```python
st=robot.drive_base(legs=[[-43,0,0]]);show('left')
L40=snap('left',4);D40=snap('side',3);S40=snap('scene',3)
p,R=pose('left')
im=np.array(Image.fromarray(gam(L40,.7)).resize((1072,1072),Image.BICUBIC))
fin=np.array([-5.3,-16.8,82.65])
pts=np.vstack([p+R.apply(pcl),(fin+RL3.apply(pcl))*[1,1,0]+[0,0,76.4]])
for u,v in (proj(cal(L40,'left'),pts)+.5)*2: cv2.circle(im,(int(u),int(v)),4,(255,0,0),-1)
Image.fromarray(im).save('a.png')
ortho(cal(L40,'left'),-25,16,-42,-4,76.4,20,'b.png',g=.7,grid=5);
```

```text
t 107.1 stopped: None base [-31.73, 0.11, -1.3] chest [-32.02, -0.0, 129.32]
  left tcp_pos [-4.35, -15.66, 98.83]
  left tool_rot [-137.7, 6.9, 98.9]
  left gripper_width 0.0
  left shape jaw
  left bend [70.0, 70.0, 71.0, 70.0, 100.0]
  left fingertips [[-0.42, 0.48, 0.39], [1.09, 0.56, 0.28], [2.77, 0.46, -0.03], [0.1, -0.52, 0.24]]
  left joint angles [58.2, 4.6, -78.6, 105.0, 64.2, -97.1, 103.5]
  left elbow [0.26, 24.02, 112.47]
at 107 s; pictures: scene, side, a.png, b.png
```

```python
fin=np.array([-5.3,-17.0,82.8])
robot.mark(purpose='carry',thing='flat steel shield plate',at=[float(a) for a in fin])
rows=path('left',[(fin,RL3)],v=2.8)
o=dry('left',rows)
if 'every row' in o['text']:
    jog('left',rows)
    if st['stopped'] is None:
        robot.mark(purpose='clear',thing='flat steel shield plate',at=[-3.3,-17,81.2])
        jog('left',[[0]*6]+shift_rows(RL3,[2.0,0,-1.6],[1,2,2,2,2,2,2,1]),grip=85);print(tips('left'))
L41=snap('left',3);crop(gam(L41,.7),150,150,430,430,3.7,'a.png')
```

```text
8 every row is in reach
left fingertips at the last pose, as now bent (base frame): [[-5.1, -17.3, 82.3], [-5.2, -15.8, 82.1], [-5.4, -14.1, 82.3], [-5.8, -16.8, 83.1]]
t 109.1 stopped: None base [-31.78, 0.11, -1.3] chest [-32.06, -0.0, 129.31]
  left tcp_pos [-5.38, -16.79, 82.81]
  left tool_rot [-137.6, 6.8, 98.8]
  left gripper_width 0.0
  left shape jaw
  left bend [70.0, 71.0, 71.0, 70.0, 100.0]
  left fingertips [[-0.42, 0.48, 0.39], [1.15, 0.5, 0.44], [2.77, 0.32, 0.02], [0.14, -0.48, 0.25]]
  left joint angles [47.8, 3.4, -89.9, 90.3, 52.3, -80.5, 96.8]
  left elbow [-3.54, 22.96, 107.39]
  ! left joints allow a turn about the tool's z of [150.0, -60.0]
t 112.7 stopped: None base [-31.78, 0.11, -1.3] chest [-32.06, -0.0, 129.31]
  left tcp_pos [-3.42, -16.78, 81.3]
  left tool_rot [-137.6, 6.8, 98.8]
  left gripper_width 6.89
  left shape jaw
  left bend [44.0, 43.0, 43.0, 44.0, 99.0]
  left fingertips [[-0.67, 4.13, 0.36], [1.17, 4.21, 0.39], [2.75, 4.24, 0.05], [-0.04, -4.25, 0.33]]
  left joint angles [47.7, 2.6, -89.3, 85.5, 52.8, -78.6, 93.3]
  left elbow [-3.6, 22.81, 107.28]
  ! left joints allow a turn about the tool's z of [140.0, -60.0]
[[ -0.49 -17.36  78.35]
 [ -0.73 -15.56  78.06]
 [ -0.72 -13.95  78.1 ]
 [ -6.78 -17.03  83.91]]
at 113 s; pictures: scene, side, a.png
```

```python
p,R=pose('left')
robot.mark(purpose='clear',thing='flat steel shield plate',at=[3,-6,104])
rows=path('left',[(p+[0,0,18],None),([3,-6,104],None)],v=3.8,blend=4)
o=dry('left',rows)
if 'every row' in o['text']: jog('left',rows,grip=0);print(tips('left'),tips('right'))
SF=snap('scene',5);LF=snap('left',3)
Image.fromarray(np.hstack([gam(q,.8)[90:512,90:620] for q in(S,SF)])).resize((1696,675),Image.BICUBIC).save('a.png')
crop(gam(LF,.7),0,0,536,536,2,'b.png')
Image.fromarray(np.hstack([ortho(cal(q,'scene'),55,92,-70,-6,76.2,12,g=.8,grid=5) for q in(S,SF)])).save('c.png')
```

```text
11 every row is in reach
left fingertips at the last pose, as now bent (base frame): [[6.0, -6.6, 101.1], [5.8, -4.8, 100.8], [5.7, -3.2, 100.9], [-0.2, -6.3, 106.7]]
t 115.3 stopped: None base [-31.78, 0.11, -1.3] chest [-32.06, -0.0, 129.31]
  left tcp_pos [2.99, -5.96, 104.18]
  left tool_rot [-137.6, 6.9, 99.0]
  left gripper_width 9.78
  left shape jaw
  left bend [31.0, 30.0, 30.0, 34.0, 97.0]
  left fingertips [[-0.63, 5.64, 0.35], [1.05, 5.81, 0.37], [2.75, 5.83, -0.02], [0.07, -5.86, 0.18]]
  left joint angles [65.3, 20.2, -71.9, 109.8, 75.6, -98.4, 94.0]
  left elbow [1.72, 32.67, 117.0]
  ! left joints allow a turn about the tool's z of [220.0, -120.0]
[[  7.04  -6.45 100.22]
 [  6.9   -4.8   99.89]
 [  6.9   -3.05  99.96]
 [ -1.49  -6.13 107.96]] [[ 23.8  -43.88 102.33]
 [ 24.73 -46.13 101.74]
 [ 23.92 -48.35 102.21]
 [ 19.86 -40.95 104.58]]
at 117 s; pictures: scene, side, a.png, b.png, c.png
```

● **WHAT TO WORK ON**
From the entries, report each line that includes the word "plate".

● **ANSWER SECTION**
robot.mark(purpose='carry',thing='flat steel shield plate',at=[float(a) for a in fin])
        robot.mark(purpose='clear',thing='flat steel shield plate',at=[-3.3,-17,81.2])
robot.mark(purpose='clear',thing='flat steel shield plate',at=[3,-6,104])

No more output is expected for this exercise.